Les études empiriques montrent que l'effet de levier lié à l'apprentissage est beaucoup plus important pour les personnes peu qualifiées. Cela dit, je conviens que les ressources de l'apprentissage constituent un mode de financement important pour les établissements d'enseignement supérieur. C'est le cas à l'École polytechnique comme à Sciences Po. Plus largement, je constate que la manière dont l'enseignement supérieur est financé ne favorise pas son efficacité.

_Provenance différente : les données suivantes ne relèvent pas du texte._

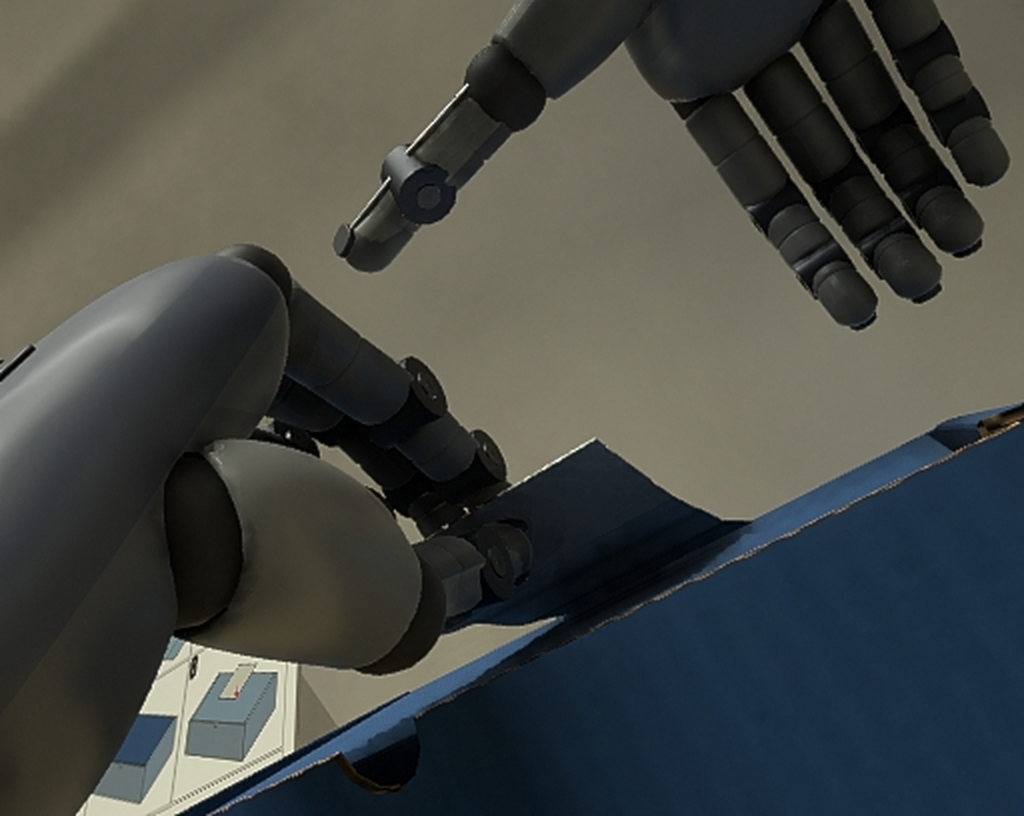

Les jeunes qualifiés rencontrent des difficultés diverses pour obtenir un emploi. En France, les immigrés de la deuxième génération sont discriminés sur le marché du travail. Quand on change le prénom d'un candidat sur un curriculum vitae – en remplaçant par exemple Michel par Mohamed –, on divise par quatre les chances de recevoir une offre. À titre de comparaison, aux États-Unis, un Noir a 25 % de chances de moins qu'un Blanc de trouver du travail. Autant dire que notre pays discrimine très fortement les jeunes des banlieues, diplômés de l'enseignement supérieur.
La quasi-gratuité de l'enseignement supérieur incite les jeunes à choisir des formations qui n'offrent pas de débouchés sur le marché du travail. S'il leur fallait emprunter pour les suivre ou s'ils devaient solliciter des bourses remboursables, comme dans les pays scandinaves ou au Canada, ils choisiraient probablement d'autres filières. En outre, les formations seraient élaborées de manière différente. La difficulté qu'éprouvent les jeunes diplômés à entrer sur le marché du travail explique en grande partie leur sentiment d'échec. Reste que, statistiquement, les jeunes écartés de l'emploi sont en majorité peu qualifiés. C'est donc d'abord sur leur cas qu'il faut travailler.
Olivier Blanchard et Jean Tirole sont favorables au contrat de travail unique, pour lequel j'avais plaidé, avec Francis Kramarz, dans un rapport publié en 2004. Dans un monde parfait, il serait bon que l'employeur ait toute liberté de licencier, pourvu qu'il verse à l'employé concerné une somme proportionnelle à son ancienneté, ce qui permettrait de l'accompagner vers un nouvel emploi.
Le système a atteint ses limites, car les contraintes de formation et de reclassement sont inopérantes. Cependant, compte tenu de l'évolution de la jurisprudence, il est très difficile de revenir en arrière. La solution d'un socle minimum, prônée par Gilbert Cette, est intéressante. On peut aussi jouer sur plusieurs paramètres pour réduire la différence entre CDD et CDI, par exemple allonger la durée du CDD ou rendre les modalités de reclassement plus transparentes et plus sûres, comme le prévoit la « loi Macron ». Le service public de l'emploi doit aussi gagner en efficacité.